By John Donovan—June 10, 2010
Synopsys announced this morning that it had signed a definitive agreement to buy Virage Logic for $315M in what looks to be a mutually beneficial transaction. Synopsys needed to expand its semiconductor IP (SIP) IP offerings, and Virage Logic—having built out their portfolio and positioned themselves as a “trusted IP vendor”—needed the additional financial muscle and marketing channels that Synopsys brings to the table.
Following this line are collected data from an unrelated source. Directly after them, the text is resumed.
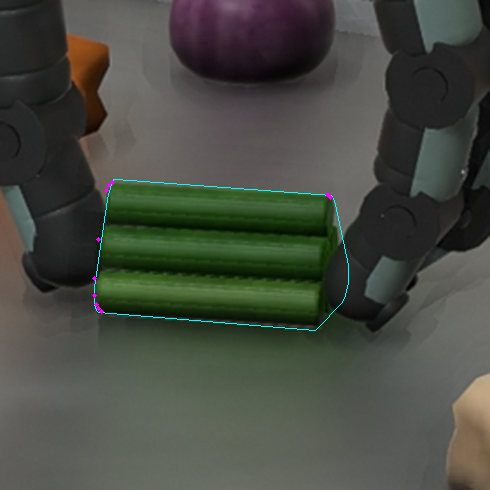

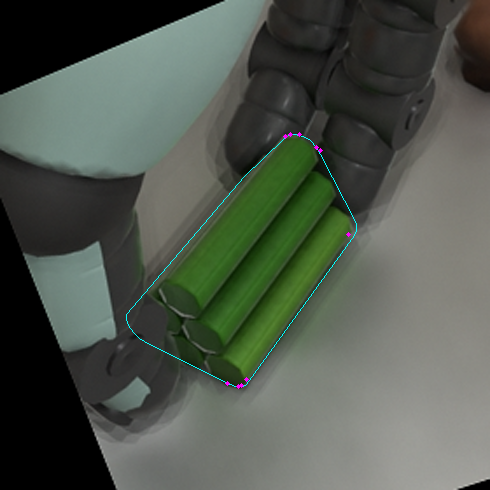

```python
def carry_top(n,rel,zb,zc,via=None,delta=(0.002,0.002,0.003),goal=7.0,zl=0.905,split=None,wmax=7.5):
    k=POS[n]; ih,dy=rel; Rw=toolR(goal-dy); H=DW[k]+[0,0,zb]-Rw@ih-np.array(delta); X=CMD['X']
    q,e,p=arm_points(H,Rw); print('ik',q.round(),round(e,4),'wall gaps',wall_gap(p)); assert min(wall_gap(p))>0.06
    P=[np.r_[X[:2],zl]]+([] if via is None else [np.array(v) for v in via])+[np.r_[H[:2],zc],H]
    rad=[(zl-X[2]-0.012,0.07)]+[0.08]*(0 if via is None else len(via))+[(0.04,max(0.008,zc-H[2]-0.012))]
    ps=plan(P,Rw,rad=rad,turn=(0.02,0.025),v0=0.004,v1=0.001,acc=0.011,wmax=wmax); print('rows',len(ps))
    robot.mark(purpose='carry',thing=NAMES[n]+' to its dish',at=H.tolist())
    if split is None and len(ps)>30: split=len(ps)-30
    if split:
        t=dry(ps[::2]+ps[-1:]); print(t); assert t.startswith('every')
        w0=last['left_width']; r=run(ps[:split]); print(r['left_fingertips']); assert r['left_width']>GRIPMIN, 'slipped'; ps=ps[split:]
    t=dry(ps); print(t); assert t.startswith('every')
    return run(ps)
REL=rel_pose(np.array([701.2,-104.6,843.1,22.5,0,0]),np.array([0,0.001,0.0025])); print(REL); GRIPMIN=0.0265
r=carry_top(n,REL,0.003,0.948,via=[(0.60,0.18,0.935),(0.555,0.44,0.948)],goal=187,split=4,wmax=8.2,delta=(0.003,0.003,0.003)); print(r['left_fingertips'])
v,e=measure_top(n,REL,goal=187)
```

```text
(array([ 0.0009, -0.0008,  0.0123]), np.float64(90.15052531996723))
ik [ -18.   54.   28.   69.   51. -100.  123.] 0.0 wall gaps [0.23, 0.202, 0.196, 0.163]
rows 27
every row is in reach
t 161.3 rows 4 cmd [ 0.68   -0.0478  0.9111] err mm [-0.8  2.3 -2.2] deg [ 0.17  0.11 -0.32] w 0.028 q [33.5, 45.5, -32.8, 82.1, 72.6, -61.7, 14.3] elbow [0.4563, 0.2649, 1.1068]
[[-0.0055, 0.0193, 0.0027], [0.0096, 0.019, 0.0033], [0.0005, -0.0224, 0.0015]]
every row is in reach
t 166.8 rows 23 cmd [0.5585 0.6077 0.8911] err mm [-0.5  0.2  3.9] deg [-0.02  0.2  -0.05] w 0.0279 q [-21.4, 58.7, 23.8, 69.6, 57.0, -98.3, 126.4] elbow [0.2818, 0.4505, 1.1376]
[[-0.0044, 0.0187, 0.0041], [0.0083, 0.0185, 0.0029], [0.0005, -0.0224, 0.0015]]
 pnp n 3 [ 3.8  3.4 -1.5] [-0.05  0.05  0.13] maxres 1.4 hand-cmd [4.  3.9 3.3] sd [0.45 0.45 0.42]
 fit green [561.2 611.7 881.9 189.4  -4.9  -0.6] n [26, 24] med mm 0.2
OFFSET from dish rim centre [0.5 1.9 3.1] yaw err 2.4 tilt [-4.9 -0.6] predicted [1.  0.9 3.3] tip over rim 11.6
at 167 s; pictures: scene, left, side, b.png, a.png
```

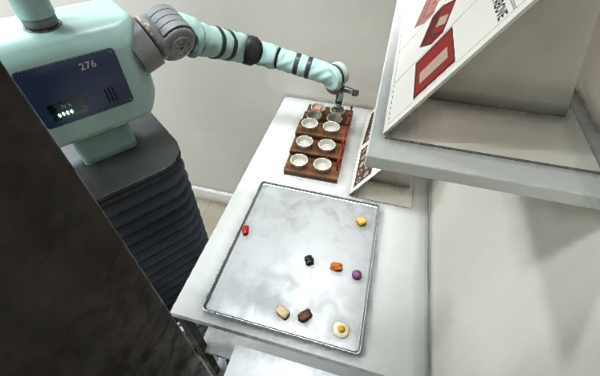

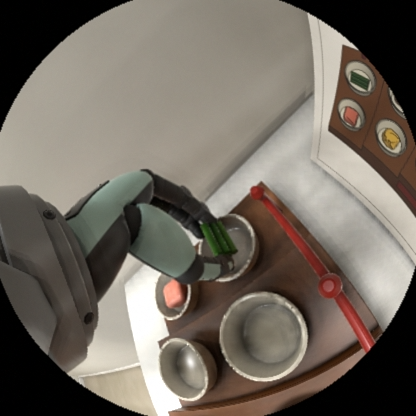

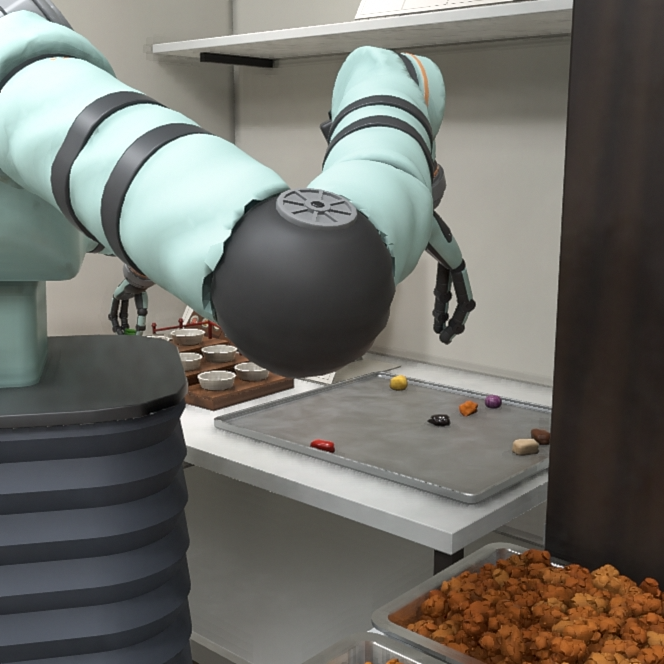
Synopsis has long been building up an IP portfolio to supplement its EDA tool offerings and now has the largest such portfolio of any EDA firm. Fifteen years ago Synopsys started out with interface IP. Last year they acquired MIPS’ Analog Business Group (ABG), adding an analog portfolio. Virage Logic, for its part, started out making SRAM instances and has expanded aggressively into other areas with their acquisitions of In-Chip Systems in 2002 (standard cell logic), Ingot Systems in 2007 (DDR memory controllers, PHYs, DLLs), Impinj in 2008 (their NVM technology) and ARC International in 2009 (configurable processors). Last November Virage added a missing analog/mixed-signal capability with their acquisition of NXP’s horizontal advanced CMOS semiconductor IP (SIP) technology.
Synopsys CEO Aart de Geus said in this morning’s conference call, “Virage products provide a perfect complement to the Synopsys Interface analog IP portfolio by adding embedded memories, standard cells and programmable cores for control and multimedia subsystems.” All that and then some.
Acquiring Virage’s IP libraries complements Synopsys’ emphasis on electronic system-level (ESL) design. Synopsys’ recent acquisition of CoWare, whose software is focused on ESL, works hand in hand with expanding their IP offerings. If you’re pushing system-level design, the more of the system you can provide the stronger your position. Synopsys, Mentor and Cadence are all taking different paths to the same place.
One possible glitch—won’t Virage’s ARC processor cores compete with those from ARM, long a close ally of Synopsys? Not according to either de Geus or John Koeter, Vice President of Marketing for Synopsys’ Solutions Group. Keoter: “The IP that we’re acquiring is really largely complementary to ARM. The ARC cores are really programmable cores, more for audio and video subsystems; they’re really ancillary processors to the ARM cores and not competitive with ARM on the CPU front.” Fair enough. ARC went toe to toe with ARM for years before retiring to those niches, albeit too late to survive.
Is IP a significant strategic growth initiative for Synopsys? According to Koeter, “Yes, it is. We view IP as a natural adjacency to the EDA market. It’s all about helping our customers get their complex chips out the door. As a corporate strategy we view IP as a growing adjacency to our core market. IP and systems represent about a $200M run rate for Synopsys, about 13% of the company. This is something that we’ve been investing in on both the IP and the systems side, and we view it as a nice growth opportunity.”
With EDA becoming a mature industry (read: flat or declining revenues off into the sunset), finding complementary revenue streams is key to survival; and doing so by acquisition during tough times is a fast track to growth. With the semiconductor IP (SIP) industry growing faster than either the semiconductor or EDA industries, this is an attractive area for expansion.
Expanding into IP from EDA makes sense for an equally basic reason: SoCs are becoming increasingly complex, requiring licensing IP from a variety of vendors. In the absence of totally uniform models—a core problem when it comes to analog IP—acquiring IP from a single vendor who can guarantee not only interoperability but compatibility throughout their tool chain is a compelling proposition. And the more IP you can offer the more attractive your tool chain becomes.
Expect to see other EDA companies snap up SIP vendors over the next several months.